Facebook on Tuesday fired back after a series of withering Wall Street Journal reports that the company failed in its moderation attempts to keep users safe, with the social media giant noting an increase in staff and spending on battling abuses.

The company has been under relentless pressure to guard against being a platform where misinformation and hate can spread, while at the same time remain a forum for people to speak freely. A lot of this comes down to content moderation fault lines or blatant ignoring of findings from their own studies, and Facebook has struggled to respond to these allegations until now.
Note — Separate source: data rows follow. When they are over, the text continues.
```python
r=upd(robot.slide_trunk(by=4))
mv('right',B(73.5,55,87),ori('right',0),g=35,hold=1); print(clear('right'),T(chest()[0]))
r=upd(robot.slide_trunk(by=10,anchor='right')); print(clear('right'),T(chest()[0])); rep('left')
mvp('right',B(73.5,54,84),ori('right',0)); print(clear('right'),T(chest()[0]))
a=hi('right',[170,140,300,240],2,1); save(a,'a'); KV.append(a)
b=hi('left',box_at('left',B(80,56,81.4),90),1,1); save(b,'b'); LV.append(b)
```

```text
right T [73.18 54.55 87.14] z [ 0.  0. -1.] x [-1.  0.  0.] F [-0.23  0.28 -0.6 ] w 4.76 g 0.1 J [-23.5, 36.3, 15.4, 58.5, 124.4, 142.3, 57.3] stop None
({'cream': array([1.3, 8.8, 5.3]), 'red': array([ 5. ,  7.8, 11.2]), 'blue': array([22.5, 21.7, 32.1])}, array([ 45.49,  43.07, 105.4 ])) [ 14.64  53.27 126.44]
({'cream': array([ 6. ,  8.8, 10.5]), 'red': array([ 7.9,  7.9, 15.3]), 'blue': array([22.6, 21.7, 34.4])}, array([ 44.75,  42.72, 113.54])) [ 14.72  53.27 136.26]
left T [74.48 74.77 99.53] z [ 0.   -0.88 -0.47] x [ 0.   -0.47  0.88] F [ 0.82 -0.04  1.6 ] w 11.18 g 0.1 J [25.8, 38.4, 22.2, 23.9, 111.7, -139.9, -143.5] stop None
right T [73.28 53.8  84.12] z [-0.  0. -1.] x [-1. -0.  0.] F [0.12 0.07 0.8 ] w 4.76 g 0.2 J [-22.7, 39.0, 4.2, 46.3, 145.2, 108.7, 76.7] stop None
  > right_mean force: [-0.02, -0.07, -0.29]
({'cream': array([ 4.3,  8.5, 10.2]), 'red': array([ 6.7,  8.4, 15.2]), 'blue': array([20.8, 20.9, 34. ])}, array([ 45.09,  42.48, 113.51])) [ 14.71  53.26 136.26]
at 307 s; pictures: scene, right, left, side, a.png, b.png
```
A series of recent Wall Street Journal reports said the company knew its Instagram photo-sharing tool was hurting teenage girls’ mental health, and that its moderation system had a double standard allowing VIPs to skirt rules. One of the articles, citing Facebook’s own research, said a 2018 change to its software ended up promoting political outrage and division.
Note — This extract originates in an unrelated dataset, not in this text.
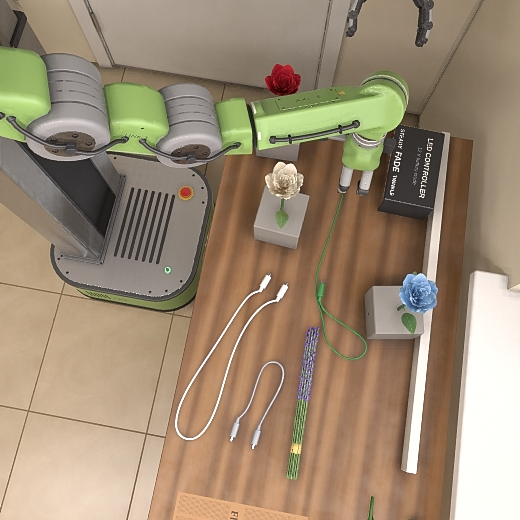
But Facebook said yesterday that it has spent in excess of US$13 billion over the past five years, on teams and technology devoted to fighting abuses on its platforms. Some 40,000 people now work on safety and security for the California-based tech giant, quadruple the number in the year 2016, according to Facebook.

“How technology companies grapple with complex issues is being heavily scrutinized, and often, without important context,” Facebook contended in a blog post. The social network launched an about.facebook.com/progress website to showcase work done to counter abuses.
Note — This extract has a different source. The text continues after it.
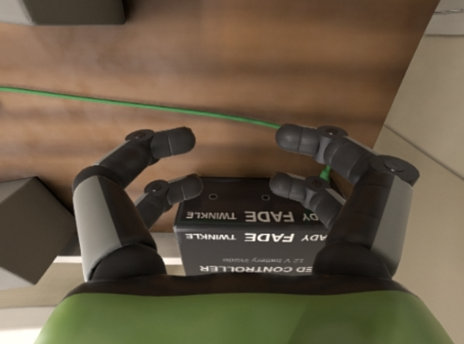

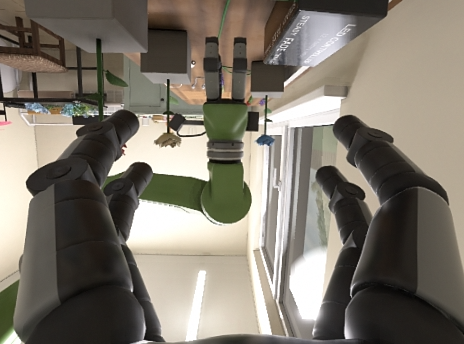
Facebook’s Nick Clegg also attacked the reporting in a blog post last weekend, saying that the series of articles was unfair. “At the heart of this series is an allegation that is just plain false: that Facebook conducts research and then systematically and willfully ignores it if the findings are inconvenient for the company,” he wrote.

Facebook has been accused for years of being too lax on the moderation of problematic content, including false rumors and conspiracy theories, while on the other hand quickly stamping out content frowned upon by advertisers, such as pornography. The social giant insisted it would not position itself as an arbiter of truth – before gradually changing its tune and succumbing to pressure to responsibly monitor its own platform — in the face of growing outcry from watchdogs and elected officials.

The Journal stories cited, in part, studies commissioned by the company and which contained disturbing revelations like: “We make body image issues worse for one in three teen girls.”

Clegg said the stories selectively employed quotes in a way that offered a deliberately lop-sided view of the company’s work. “We will continue to ask ourselves the hard questions. And we will continue to improve our products and services as a result,” he said in the closing lines of his post.

Facebook recently launched an effort targeting users working together on the platform to promote real-world violence or conspiracy theories, beginning by taking down a German network spreading Covid misinformation. The new tool is meant to detect organized, malicious efforts that are a threat but fall short of the social media giant’s existing rules against hate groups, said Facebook’s head of security policy Nathaniel Gleicher.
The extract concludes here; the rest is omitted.